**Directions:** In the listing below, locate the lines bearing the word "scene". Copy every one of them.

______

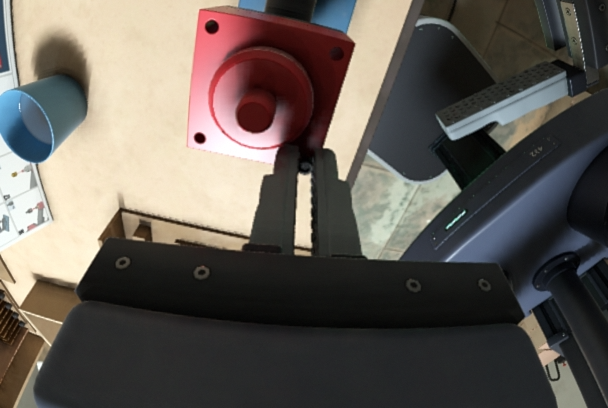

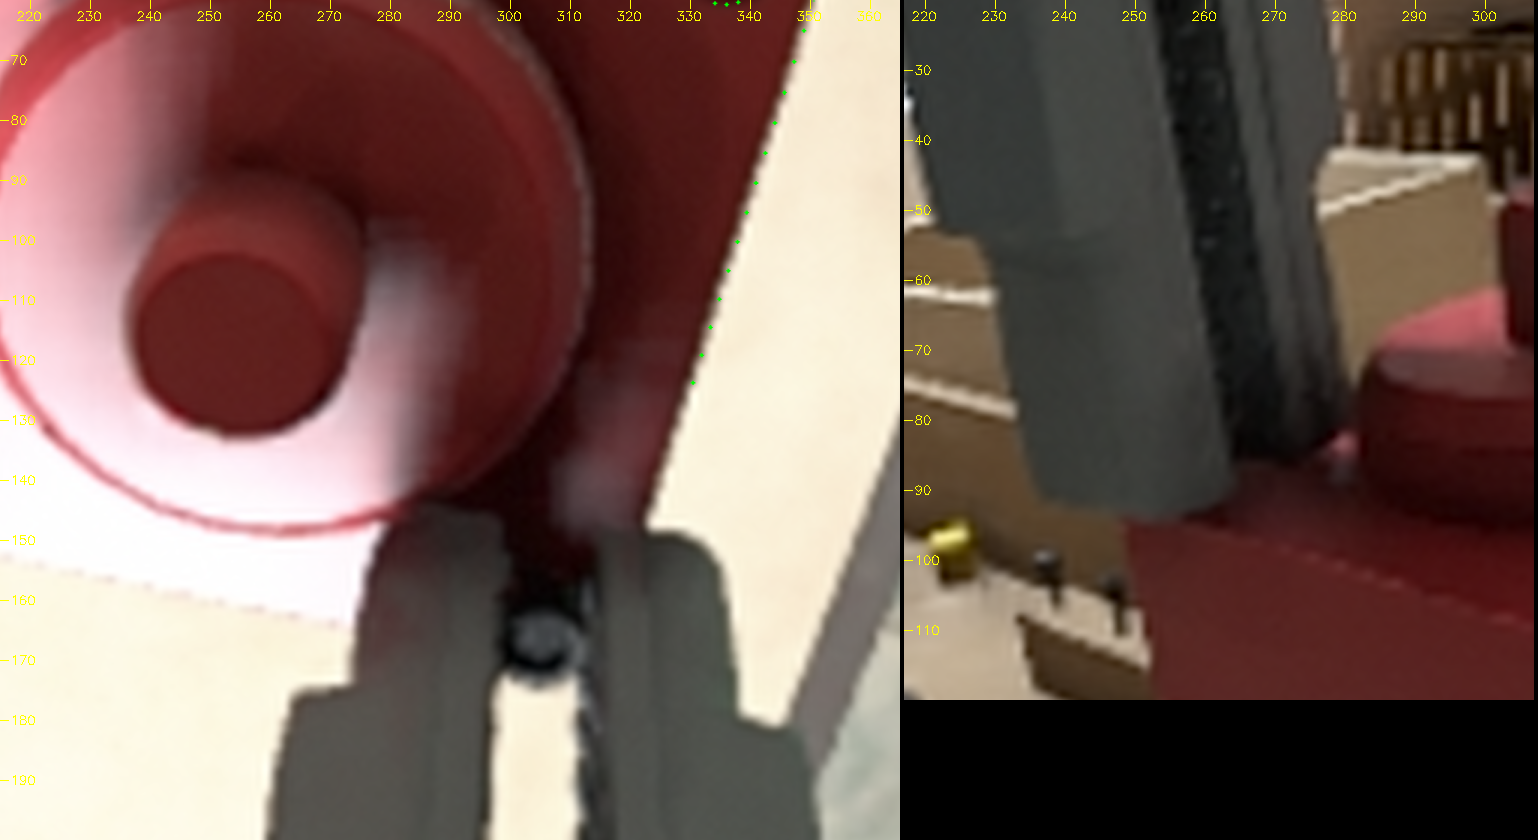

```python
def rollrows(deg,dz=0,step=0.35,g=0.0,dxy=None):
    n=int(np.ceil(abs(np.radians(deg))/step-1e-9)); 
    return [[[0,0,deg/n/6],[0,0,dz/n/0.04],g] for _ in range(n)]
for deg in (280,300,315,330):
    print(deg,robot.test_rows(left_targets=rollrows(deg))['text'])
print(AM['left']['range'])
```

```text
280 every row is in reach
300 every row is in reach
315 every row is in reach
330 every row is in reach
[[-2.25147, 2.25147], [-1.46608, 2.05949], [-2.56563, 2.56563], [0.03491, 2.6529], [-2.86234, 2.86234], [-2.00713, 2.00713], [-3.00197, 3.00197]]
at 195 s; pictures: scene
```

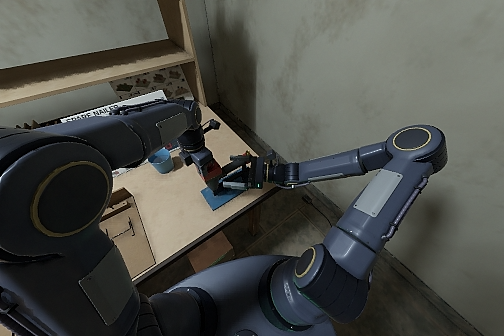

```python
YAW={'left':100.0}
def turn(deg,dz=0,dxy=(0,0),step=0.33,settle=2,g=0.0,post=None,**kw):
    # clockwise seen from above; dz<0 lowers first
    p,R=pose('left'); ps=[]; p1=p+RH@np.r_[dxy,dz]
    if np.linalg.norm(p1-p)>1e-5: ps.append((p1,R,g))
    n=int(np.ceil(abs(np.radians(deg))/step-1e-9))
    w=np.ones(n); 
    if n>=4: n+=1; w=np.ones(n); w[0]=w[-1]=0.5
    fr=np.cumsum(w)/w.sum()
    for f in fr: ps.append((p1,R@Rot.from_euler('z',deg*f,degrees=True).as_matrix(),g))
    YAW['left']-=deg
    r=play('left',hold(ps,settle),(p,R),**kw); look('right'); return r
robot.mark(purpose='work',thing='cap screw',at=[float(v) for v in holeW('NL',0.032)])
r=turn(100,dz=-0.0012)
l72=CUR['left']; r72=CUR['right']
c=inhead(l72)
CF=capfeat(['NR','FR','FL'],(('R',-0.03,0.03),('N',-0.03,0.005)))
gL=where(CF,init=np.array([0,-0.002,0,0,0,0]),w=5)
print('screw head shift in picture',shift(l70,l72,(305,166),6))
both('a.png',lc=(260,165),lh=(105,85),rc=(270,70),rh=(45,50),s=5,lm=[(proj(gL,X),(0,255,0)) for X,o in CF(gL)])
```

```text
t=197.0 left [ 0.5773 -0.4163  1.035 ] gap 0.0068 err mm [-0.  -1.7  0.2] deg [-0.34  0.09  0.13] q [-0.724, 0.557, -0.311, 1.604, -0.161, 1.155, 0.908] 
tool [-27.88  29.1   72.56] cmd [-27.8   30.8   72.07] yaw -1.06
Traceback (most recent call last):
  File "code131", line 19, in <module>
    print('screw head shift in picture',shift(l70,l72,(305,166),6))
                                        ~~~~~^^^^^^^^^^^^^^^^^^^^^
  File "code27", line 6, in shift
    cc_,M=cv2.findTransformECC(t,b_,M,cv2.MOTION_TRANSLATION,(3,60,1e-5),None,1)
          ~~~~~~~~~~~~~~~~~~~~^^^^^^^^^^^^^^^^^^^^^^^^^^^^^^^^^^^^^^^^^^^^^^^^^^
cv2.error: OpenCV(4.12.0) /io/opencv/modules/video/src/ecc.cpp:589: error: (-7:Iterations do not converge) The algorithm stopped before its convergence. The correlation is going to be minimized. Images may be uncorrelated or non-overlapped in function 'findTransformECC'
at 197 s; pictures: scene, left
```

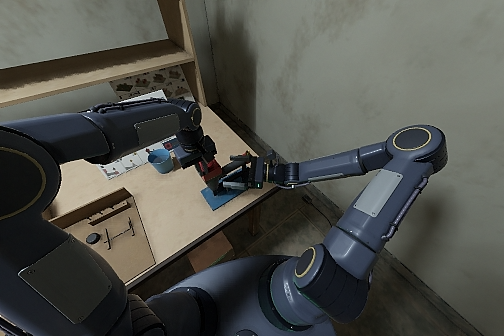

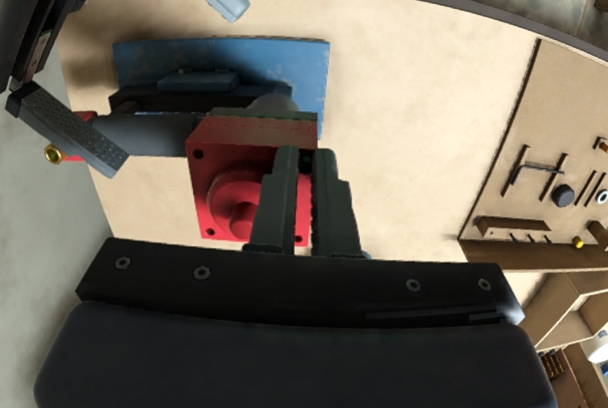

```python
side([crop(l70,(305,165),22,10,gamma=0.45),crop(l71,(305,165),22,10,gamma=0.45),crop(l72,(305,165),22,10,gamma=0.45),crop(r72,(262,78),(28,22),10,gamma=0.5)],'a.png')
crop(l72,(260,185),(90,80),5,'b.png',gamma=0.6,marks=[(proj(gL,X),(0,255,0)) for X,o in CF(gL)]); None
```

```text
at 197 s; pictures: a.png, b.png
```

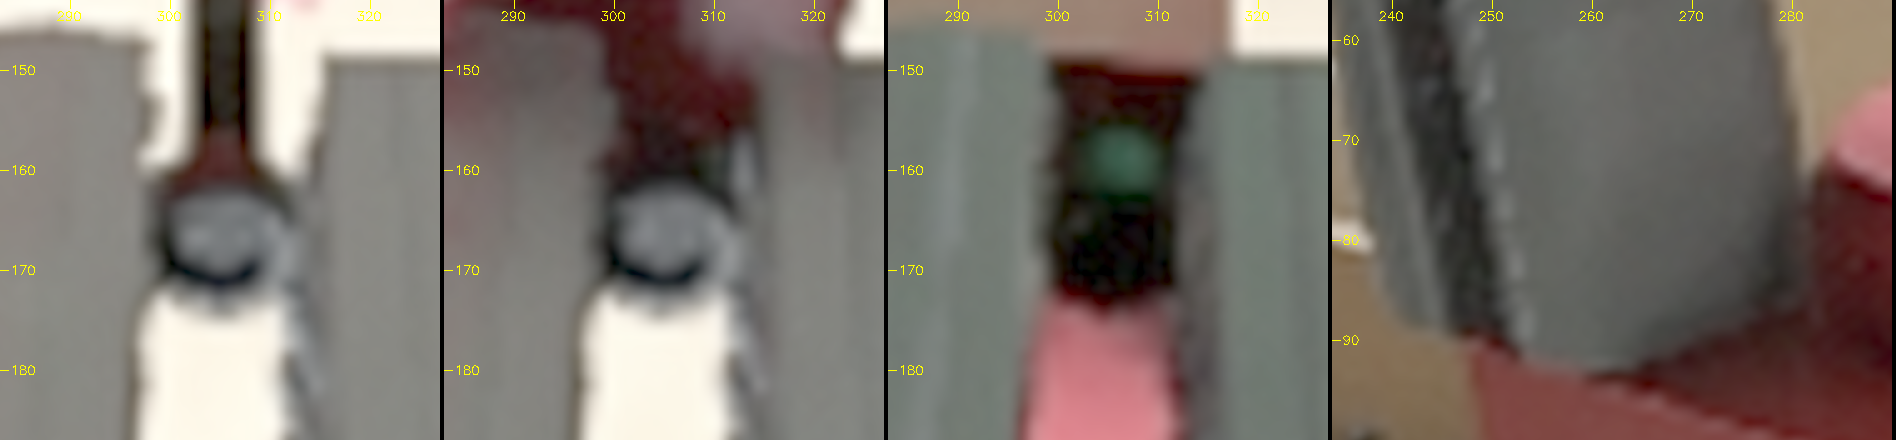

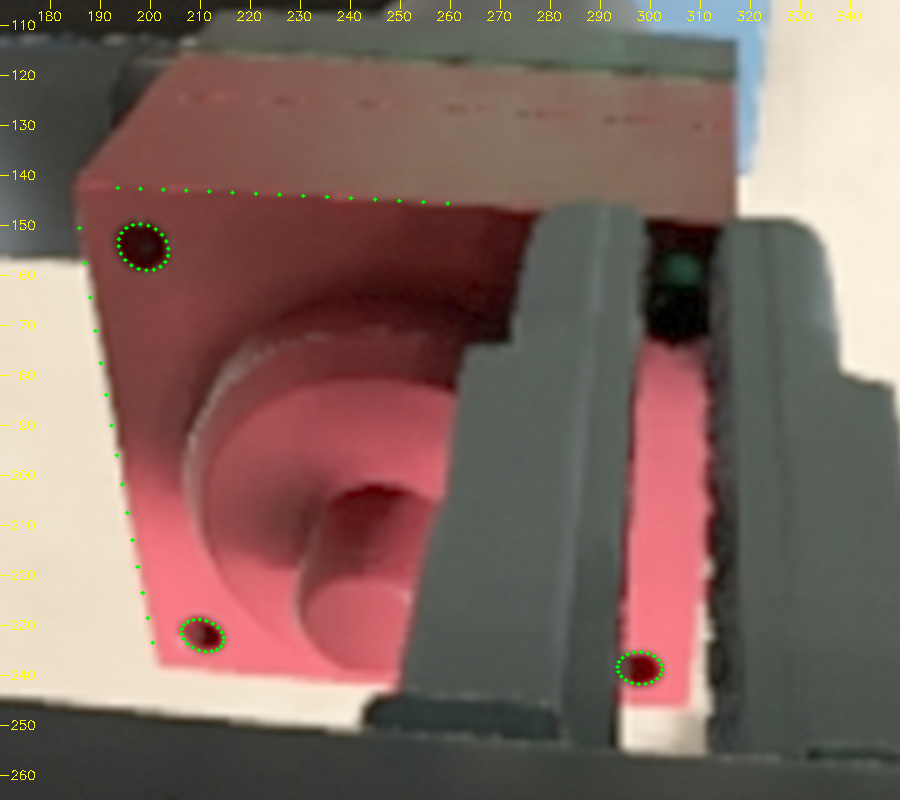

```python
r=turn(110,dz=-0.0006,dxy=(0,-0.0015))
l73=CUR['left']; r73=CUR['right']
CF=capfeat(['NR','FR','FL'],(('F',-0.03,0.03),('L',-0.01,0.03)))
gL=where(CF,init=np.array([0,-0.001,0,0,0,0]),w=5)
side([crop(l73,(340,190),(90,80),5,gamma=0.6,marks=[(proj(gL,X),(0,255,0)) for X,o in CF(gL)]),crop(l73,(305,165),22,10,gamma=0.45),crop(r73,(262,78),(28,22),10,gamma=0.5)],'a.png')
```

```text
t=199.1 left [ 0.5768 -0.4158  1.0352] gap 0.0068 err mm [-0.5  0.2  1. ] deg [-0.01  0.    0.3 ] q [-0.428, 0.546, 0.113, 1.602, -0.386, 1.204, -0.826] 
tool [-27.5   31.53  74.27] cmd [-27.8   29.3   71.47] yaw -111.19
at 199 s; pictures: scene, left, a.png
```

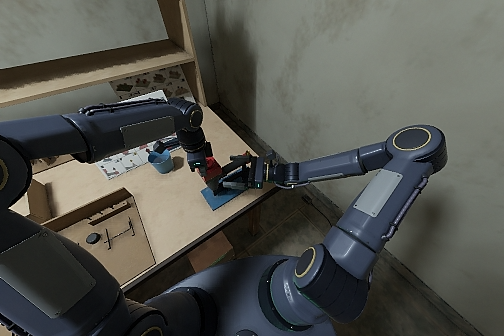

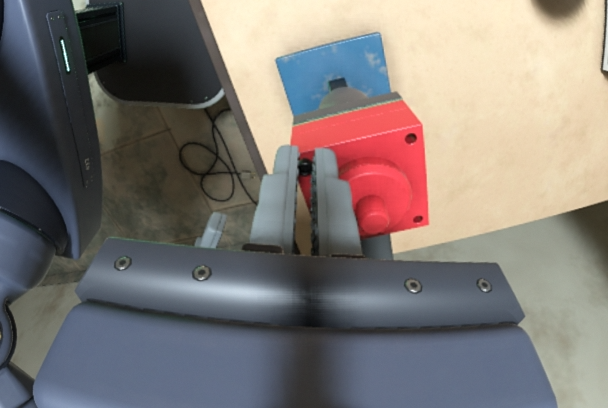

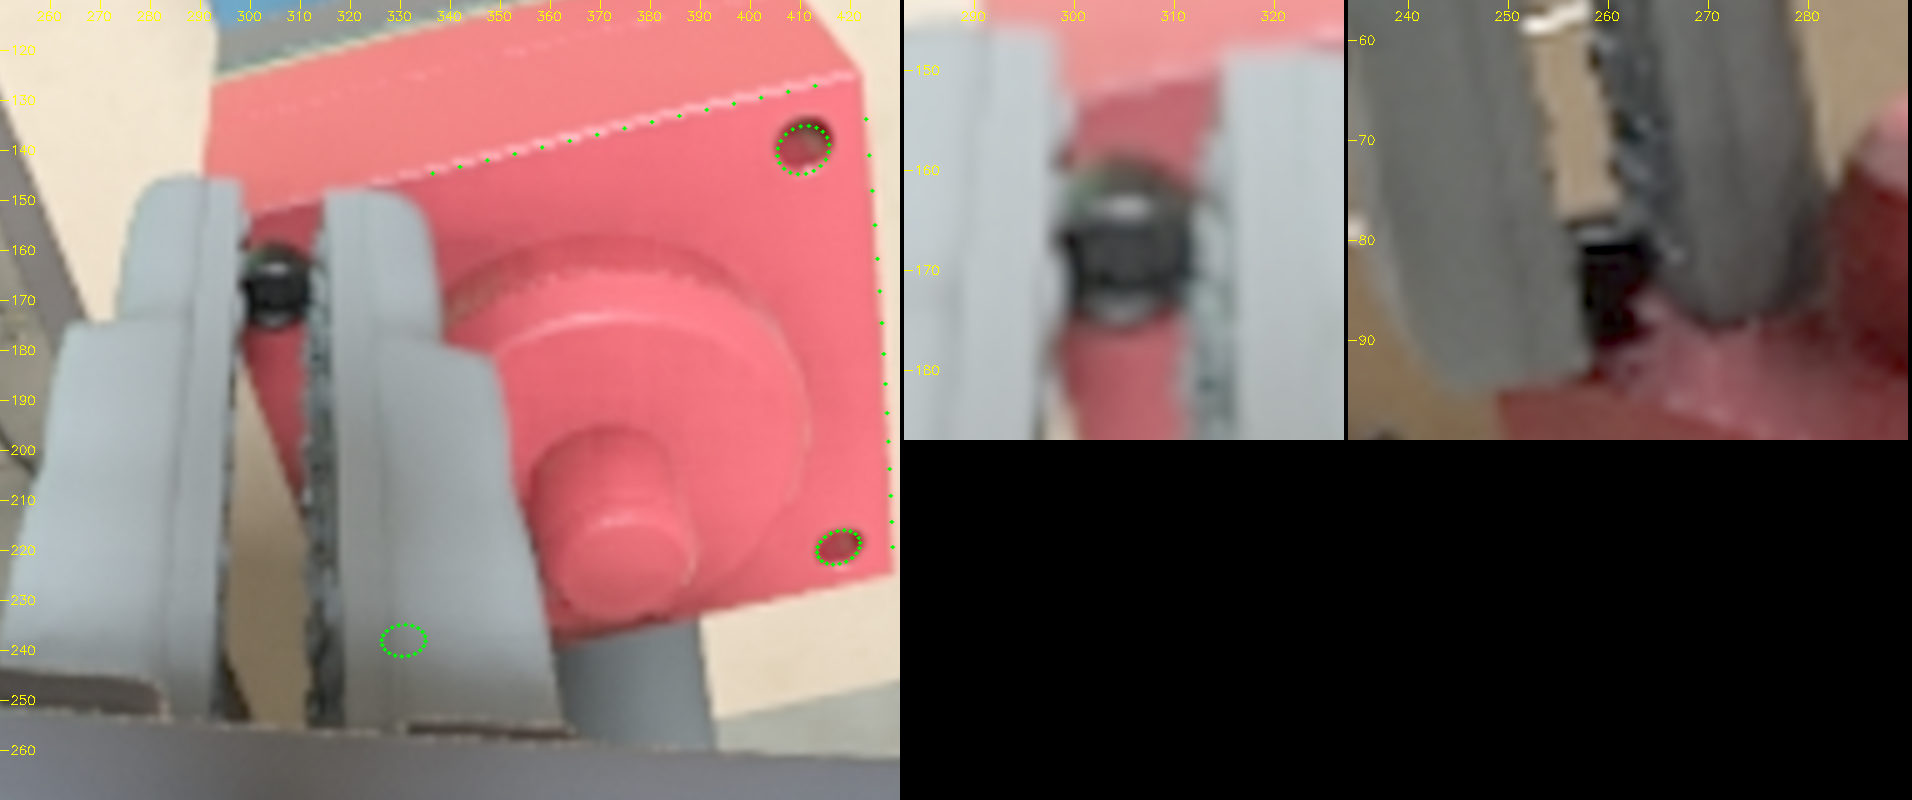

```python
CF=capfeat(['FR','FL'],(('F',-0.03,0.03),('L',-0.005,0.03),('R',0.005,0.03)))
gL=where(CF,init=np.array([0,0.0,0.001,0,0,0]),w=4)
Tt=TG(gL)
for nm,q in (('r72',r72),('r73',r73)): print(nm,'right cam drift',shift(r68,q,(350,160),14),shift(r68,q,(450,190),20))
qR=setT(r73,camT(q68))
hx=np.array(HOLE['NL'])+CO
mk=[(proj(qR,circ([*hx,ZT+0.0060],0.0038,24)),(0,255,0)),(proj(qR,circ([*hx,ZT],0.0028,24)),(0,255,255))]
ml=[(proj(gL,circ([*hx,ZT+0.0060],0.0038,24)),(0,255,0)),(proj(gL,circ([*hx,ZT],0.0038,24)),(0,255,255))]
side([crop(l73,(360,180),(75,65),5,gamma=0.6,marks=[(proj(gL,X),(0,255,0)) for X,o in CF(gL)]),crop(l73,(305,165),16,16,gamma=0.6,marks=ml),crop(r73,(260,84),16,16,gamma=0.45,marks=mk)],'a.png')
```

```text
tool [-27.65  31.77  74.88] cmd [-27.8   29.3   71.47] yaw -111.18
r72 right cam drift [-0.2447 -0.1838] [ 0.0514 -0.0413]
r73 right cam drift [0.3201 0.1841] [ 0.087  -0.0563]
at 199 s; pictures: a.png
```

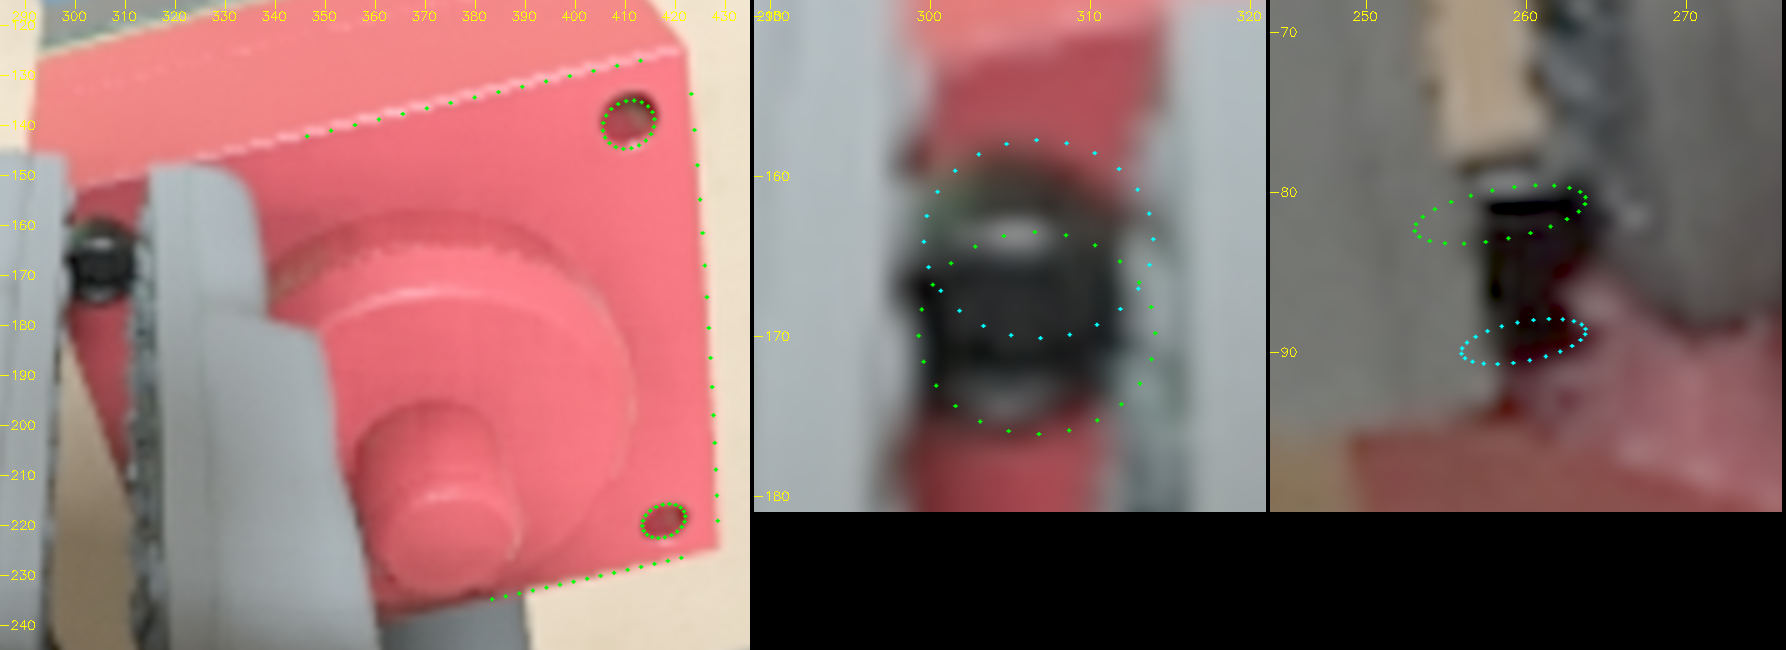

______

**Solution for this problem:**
at 195 s; pictures: scene
at 197 s; pictures: scene, left
at 199 s; pictures: scene, left, a.png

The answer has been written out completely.